The Trisolarians are Japanese in the sense that they are most relatable to a Chinese audience given its historical context, but the first book was written in the early 2000s, in the wake of the worst US-China relations that followed the 1999 Chinese embassy bombing in Yugoslavia and the 2001 Hainan Island incident, which nearly sparked a war between both countries (people old enough will remember how close we were at war back then, not to mention that China was far weaker than it is today) only to be averted by 9/11 attack later that year, as the US shifted its attention away from China to the Middle East for the next decade, followed by the 2009 financial crisis and spared China from immediate threat for almost 20 years.
So, yes, Trisolarians can be seen as a metaphor that combines former (Japan) and current oppressors (America), although many references about the Trisolarians in the books hinted strongly at Imperial Japan. It’s fiction at the end of the day and I don’t know why people are trying so hard to see a 1:1 reference to the real world, rather than extracting the meanings and exploring the questions the story itself provokes in relation to the real world.
Books 2 and 3 went further into the Earth-Trisolaris conflict but the point I want to make is that even though the author has his own predilection (and it shows in the novel, and ones that I don’t necessarily agree with), the reason why the books are so great is that it prompts questions that provokes further, deeper thoughts, rather than just the author unloading on you his own beliefs and ideology.

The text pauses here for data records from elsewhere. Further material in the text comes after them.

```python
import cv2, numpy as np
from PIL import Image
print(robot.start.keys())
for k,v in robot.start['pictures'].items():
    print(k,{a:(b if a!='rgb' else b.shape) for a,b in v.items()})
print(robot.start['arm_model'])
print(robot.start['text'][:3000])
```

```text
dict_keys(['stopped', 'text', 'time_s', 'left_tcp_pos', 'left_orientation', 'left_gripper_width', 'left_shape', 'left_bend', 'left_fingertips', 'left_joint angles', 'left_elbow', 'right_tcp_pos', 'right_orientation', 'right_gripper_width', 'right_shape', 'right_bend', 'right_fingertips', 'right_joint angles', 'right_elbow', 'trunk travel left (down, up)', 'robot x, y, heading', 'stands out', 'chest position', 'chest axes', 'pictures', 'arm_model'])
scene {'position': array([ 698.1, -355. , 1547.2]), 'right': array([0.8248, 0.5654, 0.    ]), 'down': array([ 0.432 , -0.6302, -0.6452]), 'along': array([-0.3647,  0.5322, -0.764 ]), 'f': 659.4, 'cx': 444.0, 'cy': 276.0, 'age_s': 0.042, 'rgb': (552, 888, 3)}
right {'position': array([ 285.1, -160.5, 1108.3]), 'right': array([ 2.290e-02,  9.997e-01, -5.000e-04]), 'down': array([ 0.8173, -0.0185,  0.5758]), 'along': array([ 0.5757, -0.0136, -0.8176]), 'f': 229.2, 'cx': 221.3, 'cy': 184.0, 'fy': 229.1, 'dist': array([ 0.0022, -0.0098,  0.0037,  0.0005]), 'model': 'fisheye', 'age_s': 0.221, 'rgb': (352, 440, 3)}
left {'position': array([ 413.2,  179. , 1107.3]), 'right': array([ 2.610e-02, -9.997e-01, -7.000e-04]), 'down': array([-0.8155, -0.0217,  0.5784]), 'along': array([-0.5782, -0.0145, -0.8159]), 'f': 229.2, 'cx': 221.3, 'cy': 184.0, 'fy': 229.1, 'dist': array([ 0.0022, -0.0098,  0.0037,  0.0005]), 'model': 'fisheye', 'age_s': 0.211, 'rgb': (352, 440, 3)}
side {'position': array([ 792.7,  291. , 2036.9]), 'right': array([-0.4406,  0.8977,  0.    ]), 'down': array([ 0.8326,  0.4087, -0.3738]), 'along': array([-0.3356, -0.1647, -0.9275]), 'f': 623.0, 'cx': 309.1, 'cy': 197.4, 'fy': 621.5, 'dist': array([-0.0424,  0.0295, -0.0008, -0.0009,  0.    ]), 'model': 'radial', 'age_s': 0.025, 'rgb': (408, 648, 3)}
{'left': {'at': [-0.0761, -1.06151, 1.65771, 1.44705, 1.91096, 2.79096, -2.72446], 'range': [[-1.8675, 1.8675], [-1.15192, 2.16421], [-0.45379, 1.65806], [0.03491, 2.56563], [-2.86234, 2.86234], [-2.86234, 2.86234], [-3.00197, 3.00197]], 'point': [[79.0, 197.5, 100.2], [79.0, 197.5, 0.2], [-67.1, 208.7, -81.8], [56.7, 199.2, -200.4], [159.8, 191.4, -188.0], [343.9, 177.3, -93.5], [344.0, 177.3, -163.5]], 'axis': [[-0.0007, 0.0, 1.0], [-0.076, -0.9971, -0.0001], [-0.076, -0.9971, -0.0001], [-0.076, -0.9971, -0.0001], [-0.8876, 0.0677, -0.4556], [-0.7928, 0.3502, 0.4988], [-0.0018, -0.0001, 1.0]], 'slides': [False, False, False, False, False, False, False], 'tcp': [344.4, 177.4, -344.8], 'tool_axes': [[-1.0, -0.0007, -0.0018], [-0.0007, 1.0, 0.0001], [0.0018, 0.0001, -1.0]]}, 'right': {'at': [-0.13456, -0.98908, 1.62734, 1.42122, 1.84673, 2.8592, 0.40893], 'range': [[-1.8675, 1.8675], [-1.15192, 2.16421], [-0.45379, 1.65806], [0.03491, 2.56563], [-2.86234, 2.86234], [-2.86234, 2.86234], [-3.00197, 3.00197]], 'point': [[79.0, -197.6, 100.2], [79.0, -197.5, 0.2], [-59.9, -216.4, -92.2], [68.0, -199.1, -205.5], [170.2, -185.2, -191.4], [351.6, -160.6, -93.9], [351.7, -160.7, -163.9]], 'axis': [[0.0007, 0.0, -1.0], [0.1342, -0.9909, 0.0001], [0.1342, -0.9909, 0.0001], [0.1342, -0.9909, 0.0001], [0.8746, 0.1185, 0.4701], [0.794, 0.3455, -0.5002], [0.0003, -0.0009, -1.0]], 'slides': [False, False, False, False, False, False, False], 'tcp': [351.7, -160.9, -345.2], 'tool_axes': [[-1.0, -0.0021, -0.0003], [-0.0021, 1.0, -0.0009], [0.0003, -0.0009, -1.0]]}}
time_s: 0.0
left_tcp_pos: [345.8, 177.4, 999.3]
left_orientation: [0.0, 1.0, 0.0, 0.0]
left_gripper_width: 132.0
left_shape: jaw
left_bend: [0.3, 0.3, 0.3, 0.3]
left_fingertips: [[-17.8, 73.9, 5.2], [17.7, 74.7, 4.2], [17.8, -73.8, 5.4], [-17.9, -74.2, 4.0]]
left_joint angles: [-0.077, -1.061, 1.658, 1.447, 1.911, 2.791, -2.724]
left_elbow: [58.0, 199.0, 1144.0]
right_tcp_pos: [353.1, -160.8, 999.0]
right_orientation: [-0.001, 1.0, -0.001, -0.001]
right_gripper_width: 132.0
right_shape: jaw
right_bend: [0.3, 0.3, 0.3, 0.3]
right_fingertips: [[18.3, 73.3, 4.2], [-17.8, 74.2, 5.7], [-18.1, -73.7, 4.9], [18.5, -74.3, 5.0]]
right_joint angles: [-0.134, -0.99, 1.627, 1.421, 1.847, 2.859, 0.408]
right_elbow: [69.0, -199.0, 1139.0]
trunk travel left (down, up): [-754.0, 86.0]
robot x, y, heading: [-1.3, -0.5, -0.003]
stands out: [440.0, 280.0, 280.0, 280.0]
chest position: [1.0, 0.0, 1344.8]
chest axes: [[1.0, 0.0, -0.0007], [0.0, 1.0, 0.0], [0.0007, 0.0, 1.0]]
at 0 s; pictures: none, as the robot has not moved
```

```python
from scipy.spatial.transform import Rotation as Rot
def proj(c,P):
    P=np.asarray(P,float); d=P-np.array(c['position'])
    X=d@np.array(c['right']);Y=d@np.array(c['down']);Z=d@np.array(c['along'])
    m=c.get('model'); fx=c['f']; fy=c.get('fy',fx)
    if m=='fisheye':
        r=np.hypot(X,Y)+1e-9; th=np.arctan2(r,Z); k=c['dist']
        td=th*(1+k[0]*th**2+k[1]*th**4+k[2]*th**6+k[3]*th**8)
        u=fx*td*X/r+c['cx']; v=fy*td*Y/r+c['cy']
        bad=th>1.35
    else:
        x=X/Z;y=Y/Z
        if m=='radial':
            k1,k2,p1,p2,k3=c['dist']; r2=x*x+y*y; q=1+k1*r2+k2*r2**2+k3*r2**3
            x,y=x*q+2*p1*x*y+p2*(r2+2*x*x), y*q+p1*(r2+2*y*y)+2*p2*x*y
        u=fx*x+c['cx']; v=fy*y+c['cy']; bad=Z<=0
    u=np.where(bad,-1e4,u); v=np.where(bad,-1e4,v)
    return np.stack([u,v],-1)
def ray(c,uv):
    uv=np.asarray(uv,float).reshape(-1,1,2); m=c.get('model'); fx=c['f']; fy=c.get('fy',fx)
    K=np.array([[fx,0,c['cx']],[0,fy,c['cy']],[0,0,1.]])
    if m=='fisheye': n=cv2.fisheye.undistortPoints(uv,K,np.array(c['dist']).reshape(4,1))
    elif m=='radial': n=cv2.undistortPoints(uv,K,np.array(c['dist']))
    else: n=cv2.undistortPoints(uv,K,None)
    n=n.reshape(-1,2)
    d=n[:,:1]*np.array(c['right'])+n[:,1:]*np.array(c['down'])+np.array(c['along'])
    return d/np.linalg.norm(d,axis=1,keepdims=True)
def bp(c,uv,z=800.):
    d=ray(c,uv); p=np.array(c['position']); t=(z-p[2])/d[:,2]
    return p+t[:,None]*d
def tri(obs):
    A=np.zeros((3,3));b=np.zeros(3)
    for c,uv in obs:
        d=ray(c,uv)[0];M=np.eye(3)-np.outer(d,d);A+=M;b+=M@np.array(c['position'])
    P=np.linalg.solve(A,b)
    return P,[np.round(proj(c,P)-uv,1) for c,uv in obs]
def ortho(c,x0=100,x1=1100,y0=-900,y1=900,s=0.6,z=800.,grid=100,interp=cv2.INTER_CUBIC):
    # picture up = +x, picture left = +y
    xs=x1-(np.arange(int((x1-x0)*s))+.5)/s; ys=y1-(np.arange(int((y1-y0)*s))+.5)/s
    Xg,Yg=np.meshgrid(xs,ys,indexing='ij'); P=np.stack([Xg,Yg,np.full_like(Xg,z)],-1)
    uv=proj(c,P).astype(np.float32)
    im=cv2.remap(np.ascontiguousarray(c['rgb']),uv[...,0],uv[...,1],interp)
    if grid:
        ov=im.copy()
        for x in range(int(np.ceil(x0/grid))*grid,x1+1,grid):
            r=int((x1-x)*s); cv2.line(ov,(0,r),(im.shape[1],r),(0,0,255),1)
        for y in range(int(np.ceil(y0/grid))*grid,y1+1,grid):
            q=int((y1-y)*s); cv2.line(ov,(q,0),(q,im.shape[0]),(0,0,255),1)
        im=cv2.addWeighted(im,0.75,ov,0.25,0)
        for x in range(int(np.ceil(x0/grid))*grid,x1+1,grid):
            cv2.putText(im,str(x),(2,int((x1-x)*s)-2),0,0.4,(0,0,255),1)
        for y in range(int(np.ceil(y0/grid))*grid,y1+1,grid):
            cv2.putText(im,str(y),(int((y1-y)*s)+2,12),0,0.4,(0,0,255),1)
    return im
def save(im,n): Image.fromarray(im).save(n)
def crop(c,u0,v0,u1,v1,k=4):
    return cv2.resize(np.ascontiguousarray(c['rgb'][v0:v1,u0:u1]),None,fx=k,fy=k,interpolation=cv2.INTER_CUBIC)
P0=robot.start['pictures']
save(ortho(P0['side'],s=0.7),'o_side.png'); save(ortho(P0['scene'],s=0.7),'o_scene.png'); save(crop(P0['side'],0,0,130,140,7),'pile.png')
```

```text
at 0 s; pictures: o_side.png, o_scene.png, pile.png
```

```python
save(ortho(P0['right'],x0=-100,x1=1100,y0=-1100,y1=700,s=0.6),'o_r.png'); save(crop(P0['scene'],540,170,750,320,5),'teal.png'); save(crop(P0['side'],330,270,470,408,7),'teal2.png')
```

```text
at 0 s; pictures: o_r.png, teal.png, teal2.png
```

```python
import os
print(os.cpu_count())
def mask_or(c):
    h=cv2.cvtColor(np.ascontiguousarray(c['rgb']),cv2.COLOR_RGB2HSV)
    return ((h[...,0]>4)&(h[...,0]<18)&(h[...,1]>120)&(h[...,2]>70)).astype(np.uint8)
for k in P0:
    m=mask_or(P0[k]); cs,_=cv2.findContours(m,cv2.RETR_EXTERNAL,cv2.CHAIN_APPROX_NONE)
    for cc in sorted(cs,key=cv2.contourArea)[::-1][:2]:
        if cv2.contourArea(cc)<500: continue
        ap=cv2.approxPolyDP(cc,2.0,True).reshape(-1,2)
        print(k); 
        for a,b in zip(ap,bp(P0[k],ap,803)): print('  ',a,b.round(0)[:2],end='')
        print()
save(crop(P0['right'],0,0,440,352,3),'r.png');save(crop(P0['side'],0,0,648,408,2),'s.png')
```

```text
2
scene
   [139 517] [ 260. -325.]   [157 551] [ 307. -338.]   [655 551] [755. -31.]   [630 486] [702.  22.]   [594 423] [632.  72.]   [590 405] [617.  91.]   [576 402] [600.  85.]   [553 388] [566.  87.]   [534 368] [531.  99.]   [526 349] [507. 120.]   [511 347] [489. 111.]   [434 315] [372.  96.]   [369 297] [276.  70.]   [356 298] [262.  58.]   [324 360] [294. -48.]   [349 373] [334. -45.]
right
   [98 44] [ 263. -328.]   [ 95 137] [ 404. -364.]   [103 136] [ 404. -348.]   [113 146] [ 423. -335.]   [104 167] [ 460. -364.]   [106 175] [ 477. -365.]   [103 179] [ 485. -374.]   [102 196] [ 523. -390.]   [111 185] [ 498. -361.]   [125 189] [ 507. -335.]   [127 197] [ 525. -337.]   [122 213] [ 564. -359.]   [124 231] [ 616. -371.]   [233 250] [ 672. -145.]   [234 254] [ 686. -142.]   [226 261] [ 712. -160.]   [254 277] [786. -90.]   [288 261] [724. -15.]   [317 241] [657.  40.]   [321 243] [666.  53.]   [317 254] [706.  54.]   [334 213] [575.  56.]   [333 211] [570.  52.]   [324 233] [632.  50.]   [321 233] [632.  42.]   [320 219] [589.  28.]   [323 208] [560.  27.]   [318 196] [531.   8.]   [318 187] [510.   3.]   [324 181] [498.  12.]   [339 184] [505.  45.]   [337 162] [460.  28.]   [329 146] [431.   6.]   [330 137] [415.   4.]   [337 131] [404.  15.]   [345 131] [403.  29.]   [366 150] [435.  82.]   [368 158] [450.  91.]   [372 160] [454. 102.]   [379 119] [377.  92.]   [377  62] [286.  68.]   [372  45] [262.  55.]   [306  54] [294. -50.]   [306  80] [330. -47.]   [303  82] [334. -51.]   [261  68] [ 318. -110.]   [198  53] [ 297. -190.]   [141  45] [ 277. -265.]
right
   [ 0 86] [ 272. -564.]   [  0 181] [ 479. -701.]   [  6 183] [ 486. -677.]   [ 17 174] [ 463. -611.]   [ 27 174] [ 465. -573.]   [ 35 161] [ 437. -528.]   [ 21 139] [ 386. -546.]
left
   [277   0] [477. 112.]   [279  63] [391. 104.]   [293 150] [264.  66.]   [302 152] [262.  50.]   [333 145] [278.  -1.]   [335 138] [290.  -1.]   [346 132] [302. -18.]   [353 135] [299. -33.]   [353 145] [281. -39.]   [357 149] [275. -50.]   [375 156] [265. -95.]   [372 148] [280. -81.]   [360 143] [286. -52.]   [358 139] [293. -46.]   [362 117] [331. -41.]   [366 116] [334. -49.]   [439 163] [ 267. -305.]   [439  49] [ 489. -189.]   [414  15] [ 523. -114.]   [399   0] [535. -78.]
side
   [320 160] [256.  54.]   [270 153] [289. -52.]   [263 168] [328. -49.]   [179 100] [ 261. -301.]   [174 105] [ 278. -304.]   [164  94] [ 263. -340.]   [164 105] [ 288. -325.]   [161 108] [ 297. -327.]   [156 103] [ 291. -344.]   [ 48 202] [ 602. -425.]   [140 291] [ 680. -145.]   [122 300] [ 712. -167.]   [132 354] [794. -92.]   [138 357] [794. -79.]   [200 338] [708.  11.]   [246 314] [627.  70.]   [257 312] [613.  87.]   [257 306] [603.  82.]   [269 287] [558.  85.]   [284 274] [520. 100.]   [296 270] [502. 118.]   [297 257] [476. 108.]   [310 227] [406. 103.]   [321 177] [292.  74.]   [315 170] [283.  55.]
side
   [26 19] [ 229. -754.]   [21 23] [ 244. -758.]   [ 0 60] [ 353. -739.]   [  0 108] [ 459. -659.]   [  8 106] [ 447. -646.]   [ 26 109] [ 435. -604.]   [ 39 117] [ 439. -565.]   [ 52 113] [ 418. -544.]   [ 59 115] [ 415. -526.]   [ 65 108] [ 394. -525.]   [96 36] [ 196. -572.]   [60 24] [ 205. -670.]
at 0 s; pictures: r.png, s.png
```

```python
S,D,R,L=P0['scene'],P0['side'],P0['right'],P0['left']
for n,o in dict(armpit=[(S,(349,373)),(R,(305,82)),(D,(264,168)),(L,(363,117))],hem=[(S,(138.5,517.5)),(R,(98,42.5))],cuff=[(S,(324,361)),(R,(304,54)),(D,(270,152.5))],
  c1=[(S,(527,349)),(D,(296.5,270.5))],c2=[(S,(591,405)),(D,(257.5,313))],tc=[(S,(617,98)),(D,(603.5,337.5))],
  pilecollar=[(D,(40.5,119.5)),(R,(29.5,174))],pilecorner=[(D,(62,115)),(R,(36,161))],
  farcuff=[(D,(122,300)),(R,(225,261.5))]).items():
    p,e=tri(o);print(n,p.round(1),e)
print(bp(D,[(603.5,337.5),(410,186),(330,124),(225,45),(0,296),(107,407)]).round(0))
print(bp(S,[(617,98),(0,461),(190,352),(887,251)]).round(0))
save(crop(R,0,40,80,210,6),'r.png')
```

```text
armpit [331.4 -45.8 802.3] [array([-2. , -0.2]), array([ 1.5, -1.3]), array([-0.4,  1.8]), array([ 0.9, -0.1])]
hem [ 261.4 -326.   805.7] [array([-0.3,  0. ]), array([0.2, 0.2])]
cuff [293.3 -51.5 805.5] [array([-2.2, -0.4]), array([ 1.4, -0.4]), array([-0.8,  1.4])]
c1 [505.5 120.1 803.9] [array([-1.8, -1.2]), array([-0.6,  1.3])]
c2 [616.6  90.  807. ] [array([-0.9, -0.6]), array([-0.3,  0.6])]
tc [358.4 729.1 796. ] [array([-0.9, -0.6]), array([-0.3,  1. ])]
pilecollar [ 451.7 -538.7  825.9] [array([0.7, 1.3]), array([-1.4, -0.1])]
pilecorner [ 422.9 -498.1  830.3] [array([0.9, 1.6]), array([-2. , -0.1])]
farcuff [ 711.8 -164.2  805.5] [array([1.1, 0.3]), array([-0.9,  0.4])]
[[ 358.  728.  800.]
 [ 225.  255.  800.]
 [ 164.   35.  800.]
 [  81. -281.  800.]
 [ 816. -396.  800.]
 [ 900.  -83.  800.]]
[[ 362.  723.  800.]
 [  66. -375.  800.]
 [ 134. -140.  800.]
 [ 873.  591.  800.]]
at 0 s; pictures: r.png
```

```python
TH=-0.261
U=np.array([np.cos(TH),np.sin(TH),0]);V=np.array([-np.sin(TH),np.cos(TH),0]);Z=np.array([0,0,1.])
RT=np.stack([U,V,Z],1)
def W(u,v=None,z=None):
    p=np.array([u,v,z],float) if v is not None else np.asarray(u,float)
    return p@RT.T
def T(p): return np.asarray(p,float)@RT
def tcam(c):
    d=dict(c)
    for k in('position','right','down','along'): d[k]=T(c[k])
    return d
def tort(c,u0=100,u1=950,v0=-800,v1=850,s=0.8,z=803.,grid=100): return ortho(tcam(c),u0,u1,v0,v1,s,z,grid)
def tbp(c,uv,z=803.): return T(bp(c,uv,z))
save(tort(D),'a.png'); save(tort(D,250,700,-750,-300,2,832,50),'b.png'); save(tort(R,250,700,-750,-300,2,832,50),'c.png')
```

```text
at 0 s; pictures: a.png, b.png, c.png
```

I won’t spoil Book 3 here, but there is a huge plotline in that book that goes into decoding and extracting meanings from what appears to be just a typical story. The author literally hinted that there are deeper layers of meaning to be decoded in all 3 of his books.
I guess there are people who read the novels and just want to be handed the messages at face value, and people who read the novels but also try to contemplate and explore the deeper meanings especially in contemporary context.
Yeah, I had vague recollections about this, along with Deng’s foreign policy which is what I based my reading of the book on.
Yeah, in this thread I was trying to simplify and make the analogies as obvious as possible but what you said is true, we should be focusing on the questions the books provoke.
Sounds about right tbh
Its really amazing how Liu can accomplish conveying such thought provoking, heavy themes, while at the same time making his novels addictive to read.